Group Psychotherapy and DEIB in College Counseling Centers

 By Rita M. Rivera, M.S. <ritamrivers@gmail.com>

College counseling centers continue to see a high turnout and a significant increase in services. Oftentimes, these settings are the first experience college students have with professional mental health services. This is especially true for students from traditionally underrepresented groups, such as racial/ethnic minorities, gender/sexuality minorities, international students, first-generation populations, and those from low socioeconomic status households. Thus, clientele for these sites tends to be diverse in terms of culture and clinical presentations, placing college counseling centers in the advantageous position of developing, offering, and sometimes even mandating DEIB training.
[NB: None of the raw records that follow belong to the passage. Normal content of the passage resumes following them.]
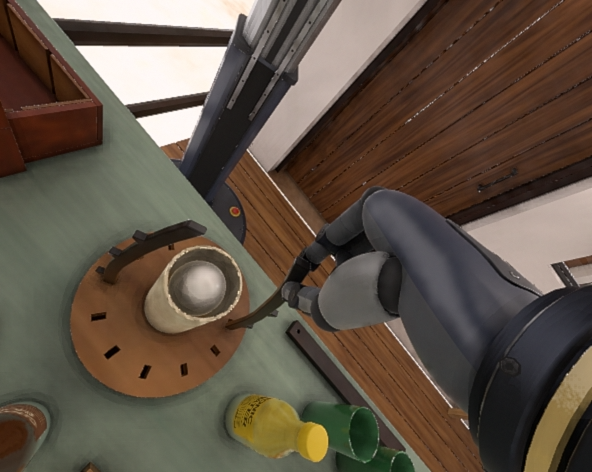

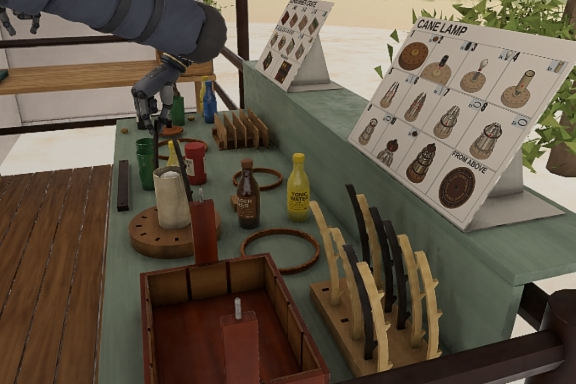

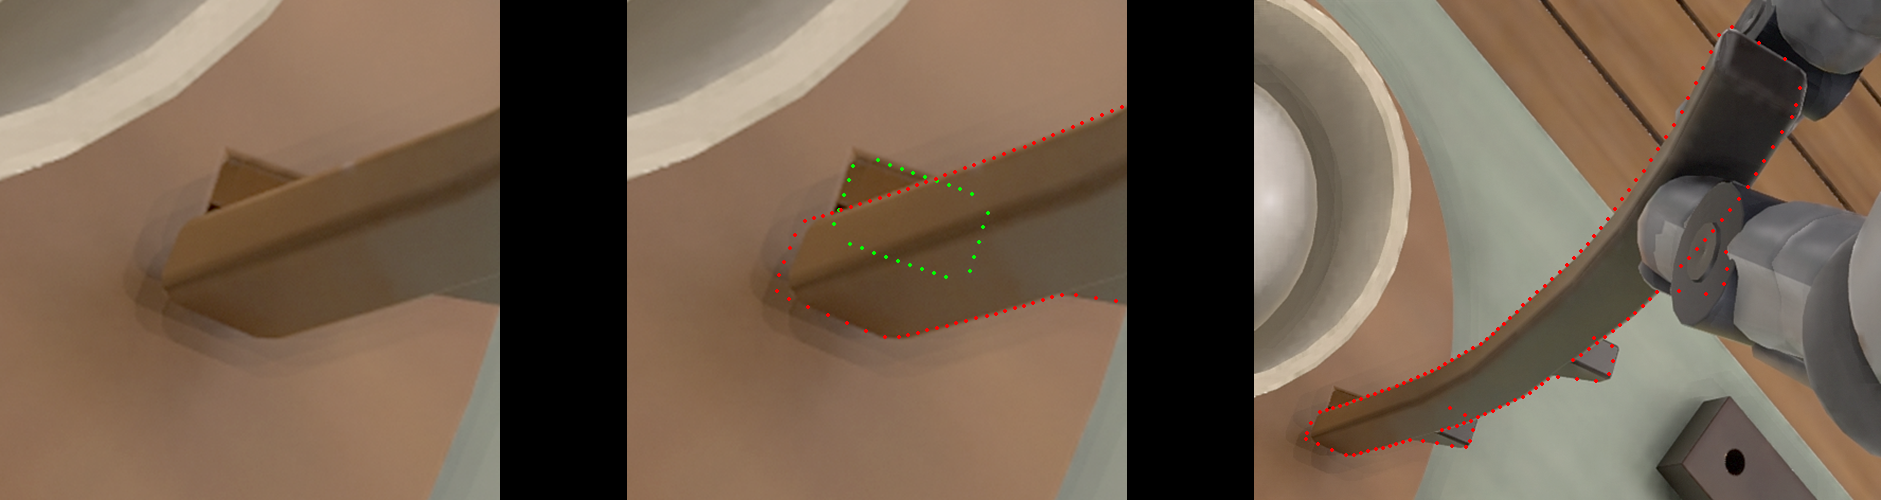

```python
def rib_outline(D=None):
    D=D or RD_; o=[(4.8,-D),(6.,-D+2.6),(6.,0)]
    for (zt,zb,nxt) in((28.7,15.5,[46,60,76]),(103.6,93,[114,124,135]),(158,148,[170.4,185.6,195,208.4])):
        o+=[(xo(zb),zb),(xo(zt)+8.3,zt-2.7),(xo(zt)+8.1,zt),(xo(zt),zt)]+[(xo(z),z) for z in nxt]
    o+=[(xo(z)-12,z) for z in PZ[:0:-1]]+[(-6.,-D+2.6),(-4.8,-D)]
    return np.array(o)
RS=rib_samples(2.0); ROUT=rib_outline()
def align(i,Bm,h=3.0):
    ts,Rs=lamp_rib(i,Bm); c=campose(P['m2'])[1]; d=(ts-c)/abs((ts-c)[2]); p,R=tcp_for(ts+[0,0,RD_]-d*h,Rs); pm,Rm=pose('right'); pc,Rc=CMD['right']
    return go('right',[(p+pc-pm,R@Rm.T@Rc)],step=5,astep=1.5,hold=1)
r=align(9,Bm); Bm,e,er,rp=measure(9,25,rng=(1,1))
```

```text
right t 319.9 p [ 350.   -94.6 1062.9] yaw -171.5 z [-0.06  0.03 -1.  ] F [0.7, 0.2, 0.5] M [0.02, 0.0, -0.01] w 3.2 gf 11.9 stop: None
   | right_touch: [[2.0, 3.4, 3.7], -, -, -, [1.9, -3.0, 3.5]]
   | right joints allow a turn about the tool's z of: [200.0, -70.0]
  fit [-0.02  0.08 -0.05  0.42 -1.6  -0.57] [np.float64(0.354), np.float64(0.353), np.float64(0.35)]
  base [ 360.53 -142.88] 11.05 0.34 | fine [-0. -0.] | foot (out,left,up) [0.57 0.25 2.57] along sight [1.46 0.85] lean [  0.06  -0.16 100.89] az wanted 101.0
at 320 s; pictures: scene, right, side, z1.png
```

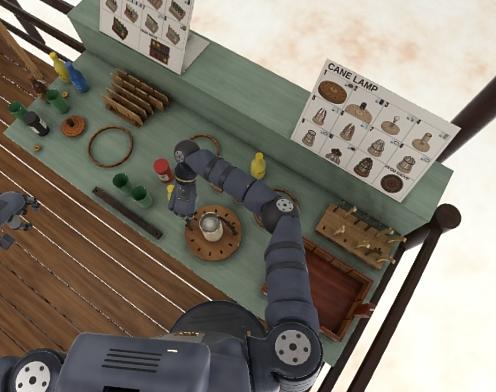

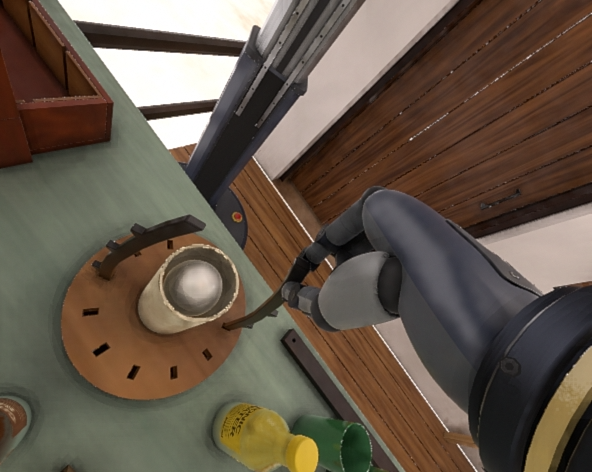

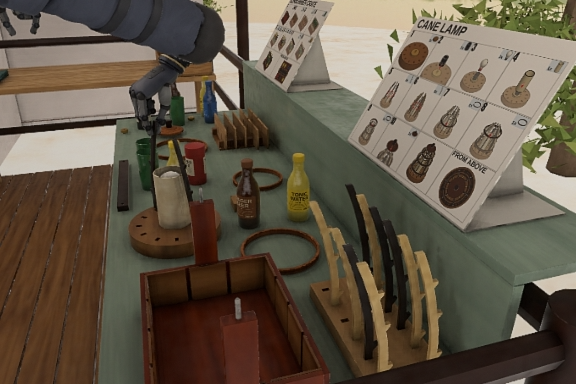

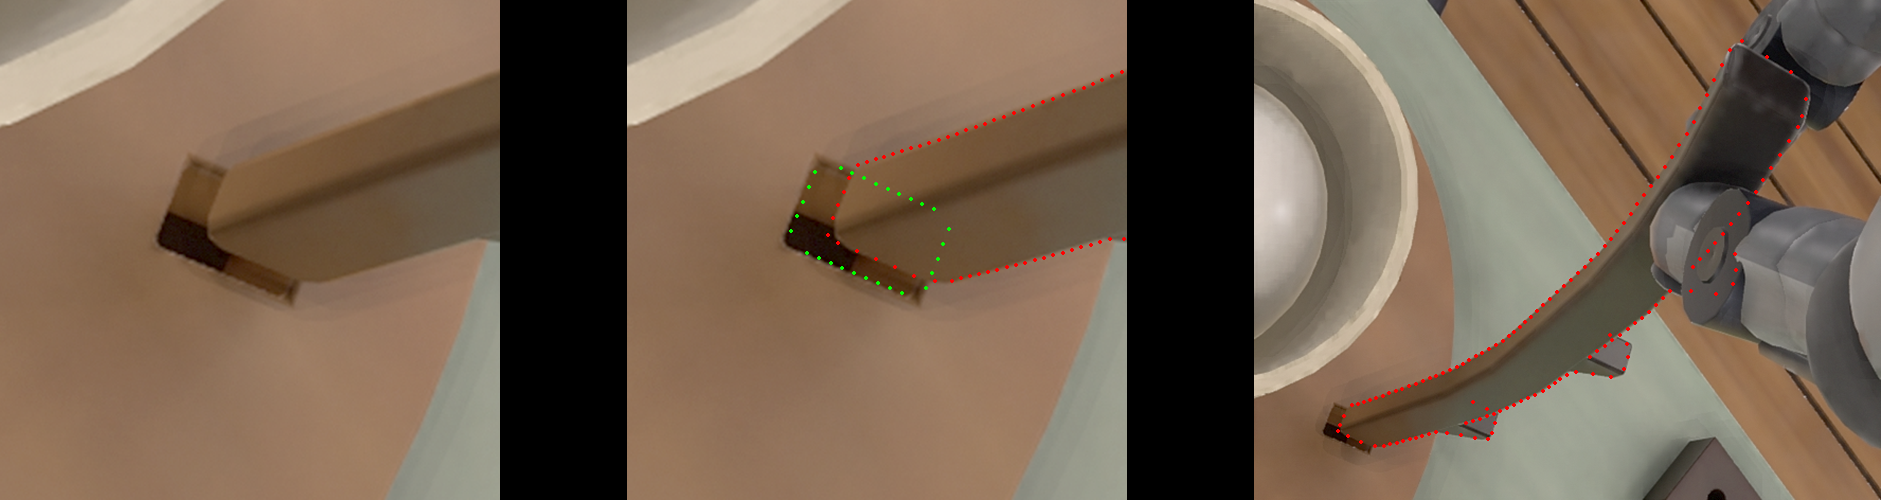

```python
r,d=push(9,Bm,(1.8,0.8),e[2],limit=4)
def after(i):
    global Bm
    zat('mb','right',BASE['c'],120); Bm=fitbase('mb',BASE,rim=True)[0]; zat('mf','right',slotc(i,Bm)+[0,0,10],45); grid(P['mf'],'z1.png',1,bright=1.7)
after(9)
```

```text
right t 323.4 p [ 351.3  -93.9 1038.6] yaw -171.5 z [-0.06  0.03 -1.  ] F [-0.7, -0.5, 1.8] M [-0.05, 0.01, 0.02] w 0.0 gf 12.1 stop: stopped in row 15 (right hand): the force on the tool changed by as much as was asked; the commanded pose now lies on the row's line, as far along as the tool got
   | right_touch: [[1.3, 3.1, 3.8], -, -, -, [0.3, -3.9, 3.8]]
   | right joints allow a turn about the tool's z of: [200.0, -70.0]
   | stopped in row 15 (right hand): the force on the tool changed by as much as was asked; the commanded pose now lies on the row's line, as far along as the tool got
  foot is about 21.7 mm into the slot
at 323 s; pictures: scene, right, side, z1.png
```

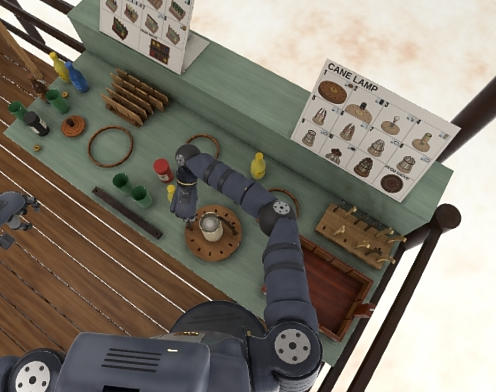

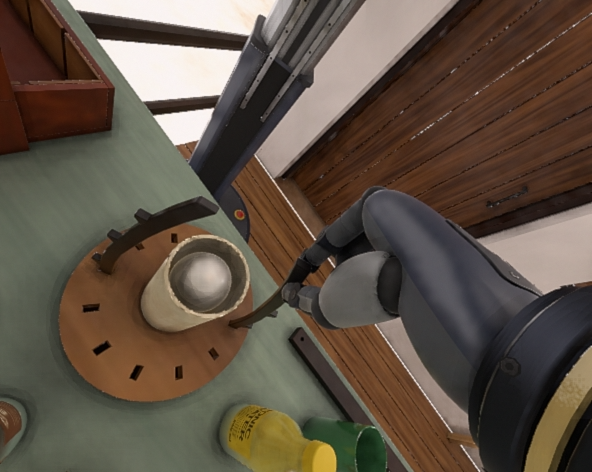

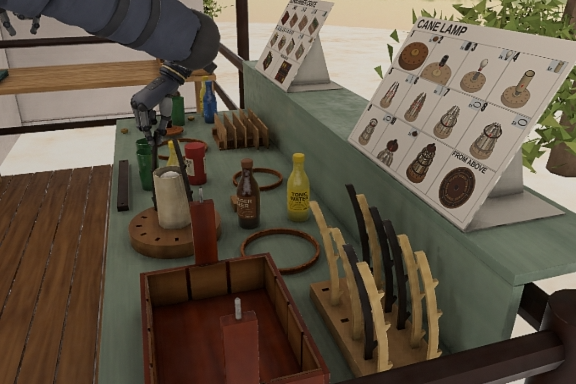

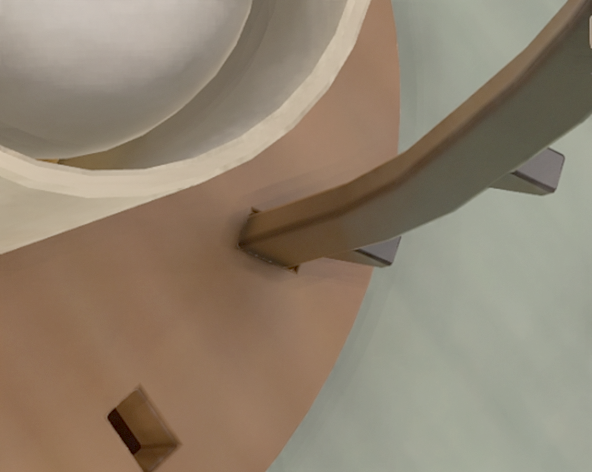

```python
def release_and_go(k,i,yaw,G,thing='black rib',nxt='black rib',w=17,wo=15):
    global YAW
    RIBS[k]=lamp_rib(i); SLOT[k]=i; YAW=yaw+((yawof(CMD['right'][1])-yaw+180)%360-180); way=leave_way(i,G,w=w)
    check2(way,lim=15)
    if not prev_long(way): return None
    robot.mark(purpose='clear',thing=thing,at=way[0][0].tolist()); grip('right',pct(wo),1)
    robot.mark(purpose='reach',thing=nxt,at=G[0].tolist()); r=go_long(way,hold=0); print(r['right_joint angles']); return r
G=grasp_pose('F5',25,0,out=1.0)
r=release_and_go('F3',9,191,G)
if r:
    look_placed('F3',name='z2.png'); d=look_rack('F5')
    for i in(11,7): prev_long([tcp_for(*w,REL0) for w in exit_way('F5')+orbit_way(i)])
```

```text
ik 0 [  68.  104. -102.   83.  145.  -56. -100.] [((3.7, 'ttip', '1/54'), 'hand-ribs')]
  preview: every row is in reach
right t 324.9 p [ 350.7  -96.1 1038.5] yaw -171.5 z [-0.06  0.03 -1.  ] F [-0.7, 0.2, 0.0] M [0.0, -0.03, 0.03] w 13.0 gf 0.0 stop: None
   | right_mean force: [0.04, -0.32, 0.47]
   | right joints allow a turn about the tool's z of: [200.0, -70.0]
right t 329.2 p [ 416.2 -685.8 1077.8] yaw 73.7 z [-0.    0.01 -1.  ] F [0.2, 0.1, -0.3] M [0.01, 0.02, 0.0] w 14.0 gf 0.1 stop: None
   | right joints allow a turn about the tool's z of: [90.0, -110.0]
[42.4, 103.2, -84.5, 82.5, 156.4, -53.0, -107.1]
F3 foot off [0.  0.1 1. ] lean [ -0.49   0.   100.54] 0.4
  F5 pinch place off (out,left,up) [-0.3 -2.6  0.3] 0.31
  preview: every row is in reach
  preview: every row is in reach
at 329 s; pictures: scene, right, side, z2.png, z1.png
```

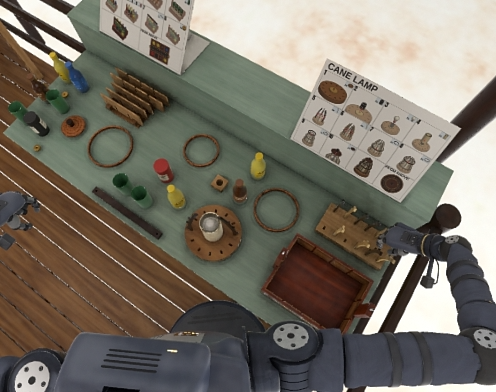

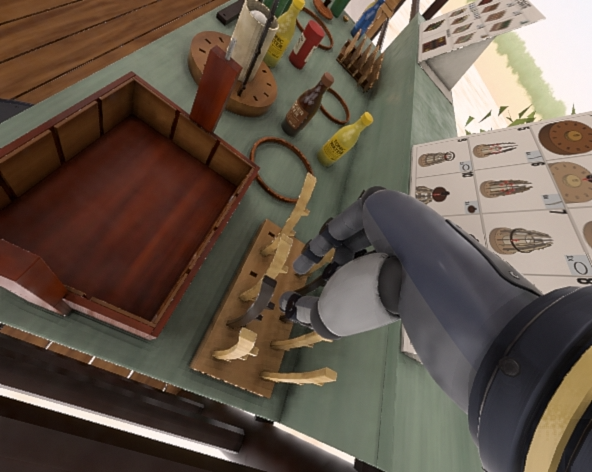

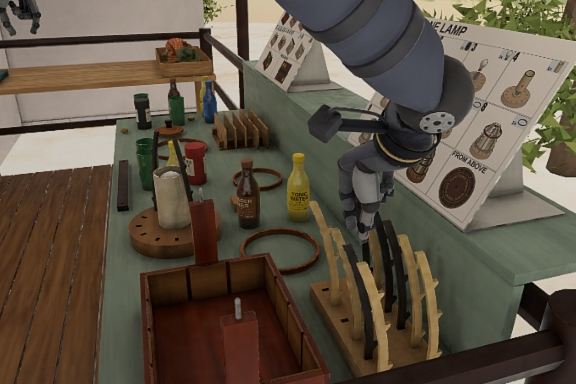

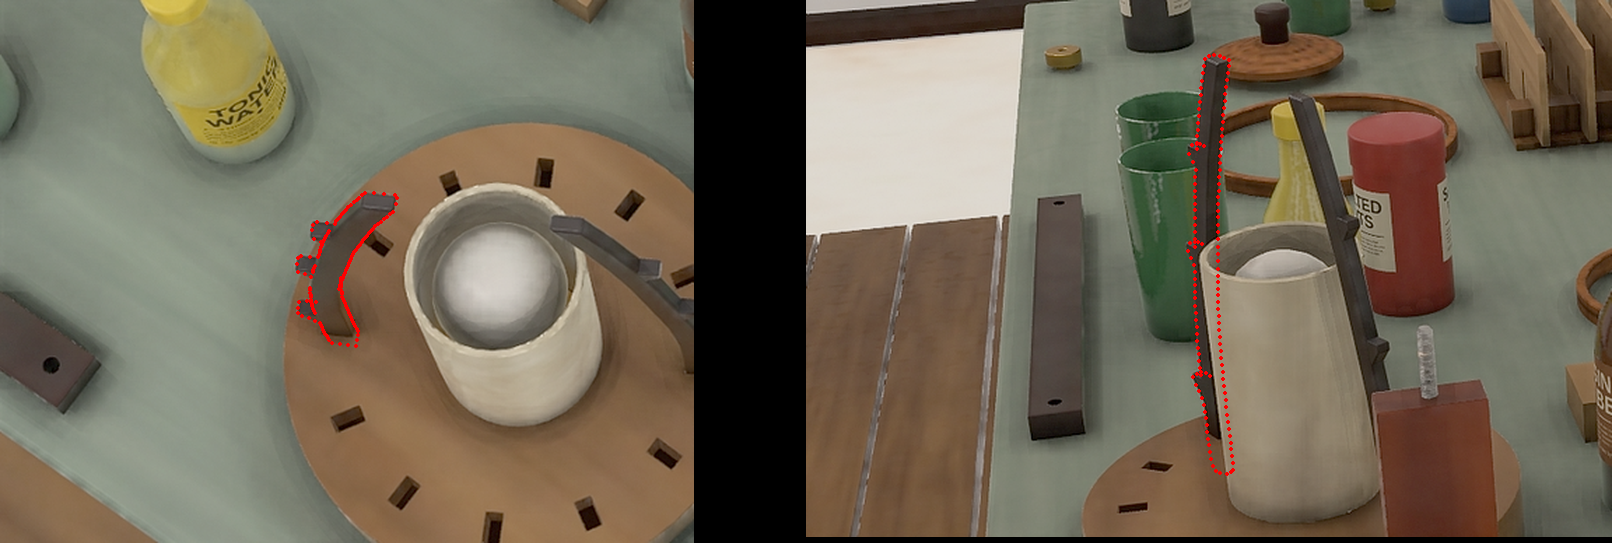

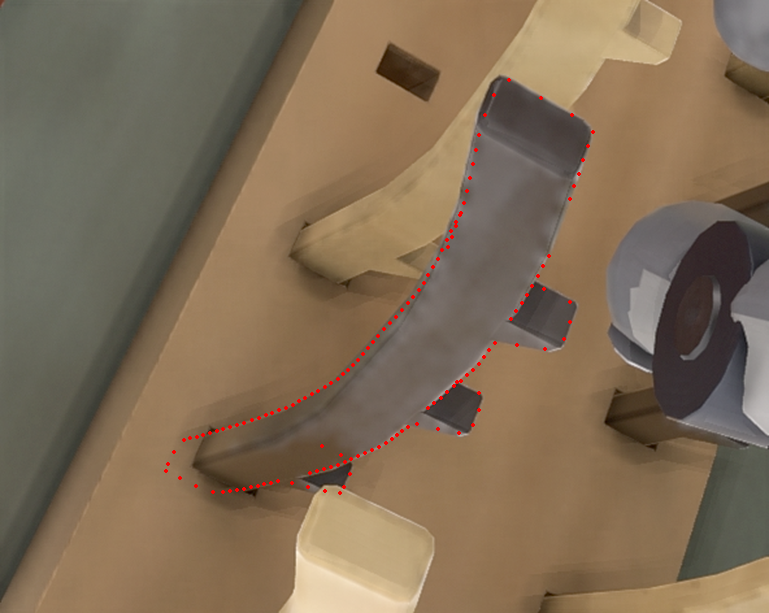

Furthermore, group psychotherapy continues to be widely used in college counseling centers. Due to this modality’s collaborative, engaging nature, group cannot only provide a supportive space for student populations but also expose them to diversity and matters related to equity and inclusion. As such, it becomes a tool for mental health practitioners seeking to integrate DEIB into treatment, as well as for institutional settings committed to DEIB training. Through group psychotherapy, college counseling centers can psychoeducate and support students as these centers are simultaneously in an educational and diverse environment. 

It is, however, important to note that DEIB work requires competent training and a space for individuals to reflect, ask questions, and process emotional reactions. Moreover, although the idea of promoting diversity, equity, and inclusion within college populations can be promising, it may also not be entirely well-received or accepted. Nonetheless, the continued demand for services and a reported shortage of mental health practitioners suggest that, as mental health practitioners, now more than ever, we have an obligation to use our platforms to advocate for the populations we serve and the responsibility to hold supportive spaces for the clients we treat. We cannot forget that the spirit of DEIB also calls us to remain empathetic, even with those who may not be supportive of its principles.